The current calendar system used in the Western world is called the Gregorian calendar, commissioned by Pope Gregory XIII in 1582 to replace the less accurate Julian calendar which had been in use since Roman times. However various countries adopted the Gregorian calendar at various times. Great Britain and her colonies (i.e. all the countries that count :-)) didn't get around to it until late 1752.
My code deals with the Gregorian calendar only and its epoch (start date) is January 1, 1753. If you want the last Fridays of a year before 1753 or you are from a country that adopted the Gregorian calendar at some other date, you will likely get incorrect results.
In the Gregorian calendar, a year usually has 365 days except "leap years" which
have one extra. A leap year occurs every 4 years except centennial years which
are not quadricentennial years. This logic is encapsulated in the isLeap()
function.
sub isLeap {
my ($year) = @_;
return ($year % 4 == 0 && ($year % 100 != 0 || $year % 400 == 0));
}
Because we know the epoch was a Monday, we can calculate the day of the week of any subsequent date by counting the number of elapsed days since the epoch modulo 7. First we find the number of elapsed days from the epoch to January 1 of the target year by multiplying the elapsed years by 365.

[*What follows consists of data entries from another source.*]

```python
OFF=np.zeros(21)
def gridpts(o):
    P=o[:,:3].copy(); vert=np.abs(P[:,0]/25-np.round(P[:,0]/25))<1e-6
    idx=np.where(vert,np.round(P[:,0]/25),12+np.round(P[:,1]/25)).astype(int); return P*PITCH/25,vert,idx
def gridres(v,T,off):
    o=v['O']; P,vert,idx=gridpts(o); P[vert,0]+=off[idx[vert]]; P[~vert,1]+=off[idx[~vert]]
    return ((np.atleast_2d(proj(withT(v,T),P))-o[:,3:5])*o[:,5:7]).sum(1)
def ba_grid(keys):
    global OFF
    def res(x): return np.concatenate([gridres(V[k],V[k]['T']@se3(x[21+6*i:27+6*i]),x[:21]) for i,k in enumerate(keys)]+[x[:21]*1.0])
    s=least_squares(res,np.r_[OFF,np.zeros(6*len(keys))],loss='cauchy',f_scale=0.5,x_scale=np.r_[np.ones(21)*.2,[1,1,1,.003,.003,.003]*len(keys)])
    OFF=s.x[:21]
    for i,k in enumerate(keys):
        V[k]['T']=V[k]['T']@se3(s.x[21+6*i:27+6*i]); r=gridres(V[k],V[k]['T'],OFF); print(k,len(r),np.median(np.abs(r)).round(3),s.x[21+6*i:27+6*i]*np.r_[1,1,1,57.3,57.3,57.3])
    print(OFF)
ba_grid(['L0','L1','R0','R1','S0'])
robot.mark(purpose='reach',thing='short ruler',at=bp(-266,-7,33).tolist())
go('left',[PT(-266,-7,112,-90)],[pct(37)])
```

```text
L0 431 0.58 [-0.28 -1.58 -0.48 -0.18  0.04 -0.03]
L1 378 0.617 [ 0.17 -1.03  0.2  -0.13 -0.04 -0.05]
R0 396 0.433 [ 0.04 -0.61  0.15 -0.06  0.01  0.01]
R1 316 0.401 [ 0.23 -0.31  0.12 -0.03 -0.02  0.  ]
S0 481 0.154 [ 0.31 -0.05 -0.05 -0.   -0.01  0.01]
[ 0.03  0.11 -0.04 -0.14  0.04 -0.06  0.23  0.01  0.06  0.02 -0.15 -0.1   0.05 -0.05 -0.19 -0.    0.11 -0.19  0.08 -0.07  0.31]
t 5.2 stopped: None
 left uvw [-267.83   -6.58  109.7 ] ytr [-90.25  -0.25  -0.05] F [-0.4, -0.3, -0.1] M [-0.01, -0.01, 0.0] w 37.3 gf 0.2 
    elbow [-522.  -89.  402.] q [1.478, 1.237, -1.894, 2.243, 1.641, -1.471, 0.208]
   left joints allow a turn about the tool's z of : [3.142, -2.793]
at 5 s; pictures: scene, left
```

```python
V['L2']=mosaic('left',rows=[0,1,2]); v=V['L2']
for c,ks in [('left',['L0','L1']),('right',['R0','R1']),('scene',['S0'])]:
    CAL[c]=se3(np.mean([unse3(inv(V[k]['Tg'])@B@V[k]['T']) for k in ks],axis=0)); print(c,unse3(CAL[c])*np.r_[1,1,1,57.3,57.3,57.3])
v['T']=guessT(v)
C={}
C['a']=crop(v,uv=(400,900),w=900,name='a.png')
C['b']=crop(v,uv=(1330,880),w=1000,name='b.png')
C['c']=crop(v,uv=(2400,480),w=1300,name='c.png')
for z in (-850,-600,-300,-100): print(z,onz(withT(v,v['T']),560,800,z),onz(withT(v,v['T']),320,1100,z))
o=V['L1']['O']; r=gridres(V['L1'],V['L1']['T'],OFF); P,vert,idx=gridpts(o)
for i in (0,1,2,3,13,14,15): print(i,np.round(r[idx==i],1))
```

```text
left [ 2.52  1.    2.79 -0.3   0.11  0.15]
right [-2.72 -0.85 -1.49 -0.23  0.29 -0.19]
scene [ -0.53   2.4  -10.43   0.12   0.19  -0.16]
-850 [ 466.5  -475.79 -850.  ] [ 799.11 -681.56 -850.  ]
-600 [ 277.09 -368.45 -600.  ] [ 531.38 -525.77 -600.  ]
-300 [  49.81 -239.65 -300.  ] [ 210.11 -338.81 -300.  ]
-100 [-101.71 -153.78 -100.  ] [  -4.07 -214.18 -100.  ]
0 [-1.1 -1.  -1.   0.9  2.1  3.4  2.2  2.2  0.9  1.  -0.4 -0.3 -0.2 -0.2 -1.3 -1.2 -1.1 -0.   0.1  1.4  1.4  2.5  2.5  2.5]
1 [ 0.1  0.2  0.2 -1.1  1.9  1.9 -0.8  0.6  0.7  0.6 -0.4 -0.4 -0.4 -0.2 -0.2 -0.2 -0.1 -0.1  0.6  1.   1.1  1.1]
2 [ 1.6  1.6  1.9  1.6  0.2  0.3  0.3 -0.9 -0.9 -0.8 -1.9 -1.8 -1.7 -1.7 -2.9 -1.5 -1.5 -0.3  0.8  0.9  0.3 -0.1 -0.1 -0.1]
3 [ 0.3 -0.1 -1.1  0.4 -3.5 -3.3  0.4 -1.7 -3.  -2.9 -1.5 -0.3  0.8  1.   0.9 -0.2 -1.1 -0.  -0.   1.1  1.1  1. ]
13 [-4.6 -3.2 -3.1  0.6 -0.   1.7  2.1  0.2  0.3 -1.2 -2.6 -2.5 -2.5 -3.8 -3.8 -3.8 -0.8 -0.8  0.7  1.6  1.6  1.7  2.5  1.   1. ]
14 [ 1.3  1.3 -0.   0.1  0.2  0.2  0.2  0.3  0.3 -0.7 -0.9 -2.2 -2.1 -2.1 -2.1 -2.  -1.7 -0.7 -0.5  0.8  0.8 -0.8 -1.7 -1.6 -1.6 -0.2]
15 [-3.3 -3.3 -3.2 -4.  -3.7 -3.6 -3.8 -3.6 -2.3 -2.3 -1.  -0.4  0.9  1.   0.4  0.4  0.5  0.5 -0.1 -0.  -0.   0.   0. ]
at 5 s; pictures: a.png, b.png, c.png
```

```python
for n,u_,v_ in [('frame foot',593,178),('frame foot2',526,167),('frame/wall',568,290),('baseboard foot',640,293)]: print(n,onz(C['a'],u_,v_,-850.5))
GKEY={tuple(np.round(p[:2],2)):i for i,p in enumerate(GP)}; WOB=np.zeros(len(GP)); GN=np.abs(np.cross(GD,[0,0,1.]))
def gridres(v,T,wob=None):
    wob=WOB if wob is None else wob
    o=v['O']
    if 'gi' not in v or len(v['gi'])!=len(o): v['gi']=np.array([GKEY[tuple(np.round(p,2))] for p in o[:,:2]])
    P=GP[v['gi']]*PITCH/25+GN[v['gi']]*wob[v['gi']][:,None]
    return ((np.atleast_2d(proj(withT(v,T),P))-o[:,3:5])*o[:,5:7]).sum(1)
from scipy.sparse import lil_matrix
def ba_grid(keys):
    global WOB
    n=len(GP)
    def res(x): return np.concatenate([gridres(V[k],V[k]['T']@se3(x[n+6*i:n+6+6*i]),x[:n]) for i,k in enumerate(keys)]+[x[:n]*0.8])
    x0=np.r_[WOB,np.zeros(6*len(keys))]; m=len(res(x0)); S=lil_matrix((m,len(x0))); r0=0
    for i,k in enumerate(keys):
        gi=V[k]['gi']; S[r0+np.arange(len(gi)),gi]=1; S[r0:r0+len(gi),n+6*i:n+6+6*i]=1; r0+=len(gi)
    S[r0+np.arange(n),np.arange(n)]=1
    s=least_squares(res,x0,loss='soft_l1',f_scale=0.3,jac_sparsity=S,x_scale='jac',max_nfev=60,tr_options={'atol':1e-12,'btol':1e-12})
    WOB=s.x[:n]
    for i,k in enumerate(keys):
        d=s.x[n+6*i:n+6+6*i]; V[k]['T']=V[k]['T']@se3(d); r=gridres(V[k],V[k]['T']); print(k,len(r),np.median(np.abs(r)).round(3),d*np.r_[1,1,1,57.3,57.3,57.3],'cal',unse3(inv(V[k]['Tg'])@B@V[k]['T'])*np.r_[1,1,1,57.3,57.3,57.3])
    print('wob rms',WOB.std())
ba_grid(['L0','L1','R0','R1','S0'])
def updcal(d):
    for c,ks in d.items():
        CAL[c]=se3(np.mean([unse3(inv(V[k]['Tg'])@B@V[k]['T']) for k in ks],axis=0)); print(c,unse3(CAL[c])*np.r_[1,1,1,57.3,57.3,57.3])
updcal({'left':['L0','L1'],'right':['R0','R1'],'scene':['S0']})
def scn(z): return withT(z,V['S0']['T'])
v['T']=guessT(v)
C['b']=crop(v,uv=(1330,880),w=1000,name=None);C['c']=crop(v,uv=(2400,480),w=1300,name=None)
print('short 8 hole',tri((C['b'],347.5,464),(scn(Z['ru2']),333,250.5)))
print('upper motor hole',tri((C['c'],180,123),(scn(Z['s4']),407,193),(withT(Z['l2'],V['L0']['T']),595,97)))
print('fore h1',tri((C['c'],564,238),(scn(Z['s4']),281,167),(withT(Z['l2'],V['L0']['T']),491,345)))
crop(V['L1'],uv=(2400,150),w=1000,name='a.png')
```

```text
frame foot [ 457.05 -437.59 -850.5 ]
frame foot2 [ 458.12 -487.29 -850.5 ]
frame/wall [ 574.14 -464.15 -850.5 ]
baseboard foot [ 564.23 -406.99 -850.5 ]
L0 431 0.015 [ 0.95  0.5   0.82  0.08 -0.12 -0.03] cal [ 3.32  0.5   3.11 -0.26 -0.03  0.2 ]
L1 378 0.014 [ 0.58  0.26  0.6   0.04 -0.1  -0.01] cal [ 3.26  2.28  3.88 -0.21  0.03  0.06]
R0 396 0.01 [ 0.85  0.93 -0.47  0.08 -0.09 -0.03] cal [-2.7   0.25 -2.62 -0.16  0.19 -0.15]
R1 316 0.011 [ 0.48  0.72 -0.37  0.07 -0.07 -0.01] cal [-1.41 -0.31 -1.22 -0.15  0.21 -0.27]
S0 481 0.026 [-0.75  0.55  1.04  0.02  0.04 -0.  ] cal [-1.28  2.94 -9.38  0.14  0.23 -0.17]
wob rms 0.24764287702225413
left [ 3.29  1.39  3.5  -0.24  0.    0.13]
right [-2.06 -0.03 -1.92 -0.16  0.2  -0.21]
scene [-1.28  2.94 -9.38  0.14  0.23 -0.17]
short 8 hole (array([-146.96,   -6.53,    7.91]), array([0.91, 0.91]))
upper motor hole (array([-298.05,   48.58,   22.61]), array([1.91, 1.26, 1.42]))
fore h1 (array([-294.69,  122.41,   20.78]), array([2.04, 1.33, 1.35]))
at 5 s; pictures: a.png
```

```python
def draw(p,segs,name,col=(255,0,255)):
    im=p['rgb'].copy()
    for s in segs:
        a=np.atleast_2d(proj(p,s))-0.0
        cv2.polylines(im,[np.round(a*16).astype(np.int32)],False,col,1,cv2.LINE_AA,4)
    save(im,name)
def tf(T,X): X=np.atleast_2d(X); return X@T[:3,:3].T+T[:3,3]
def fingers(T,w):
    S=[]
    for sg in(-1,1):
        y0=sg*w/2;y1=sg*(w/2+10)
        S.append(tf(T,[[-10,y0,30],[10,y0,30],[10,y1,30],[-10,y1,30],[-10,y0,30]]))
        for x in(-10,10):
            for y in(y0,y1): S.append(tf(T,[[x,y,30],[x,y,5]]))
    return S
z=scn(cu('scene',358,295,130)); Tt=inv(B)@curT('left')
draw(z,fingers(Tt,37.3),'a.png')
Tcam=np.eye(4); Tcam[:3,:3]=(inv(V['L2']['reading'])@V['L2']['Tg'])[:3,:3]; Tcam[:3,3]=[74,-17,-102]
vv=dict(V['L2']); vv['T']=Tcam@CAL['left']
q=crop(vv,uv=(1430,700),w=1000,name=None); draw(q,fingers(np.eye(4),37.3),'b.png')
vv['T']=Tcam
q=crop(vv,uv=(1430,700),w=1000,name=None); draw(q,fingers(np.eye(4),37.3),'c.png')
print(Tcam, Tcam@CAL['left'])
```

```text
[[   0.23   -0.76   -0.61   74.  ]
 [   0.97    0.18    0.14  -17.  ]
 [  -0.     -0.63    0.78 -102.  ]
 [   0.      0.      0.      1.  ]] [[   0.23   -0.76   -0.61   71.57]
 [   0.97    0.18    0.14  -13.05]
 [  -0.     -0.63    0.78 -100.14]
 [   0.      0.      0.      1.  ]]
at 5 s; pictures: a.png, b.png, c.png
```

my $elapsedDays = ($year - 1753) * 365 + elapsedLeapDays($year);
my $newYearDay = ($elapsedDays + 1) % 7; # +1 because 1753/1/1 was a Monday.
The only complication is leap years have an extra day which we need to account
for. That logic is encapsulated in the elapsedLeapDays()
function. Here
in my rush to complete the challenge, I made a huge mistake. My first attempt
at writing this function was only coincidentally correct for 2019 and failed for
almost every other year. Back when I was programming perl professionally, I always
added unit tests when writing code like this which would have caught the error
immediately but I've been cutting corners when doing these challenges. Luckily
I did notice the problem before the submission deadline so the code shown below
does the right thing.
sub elapsedLeapDays {
my ($year) = @_;
# Subtractions because we want 1-based years here.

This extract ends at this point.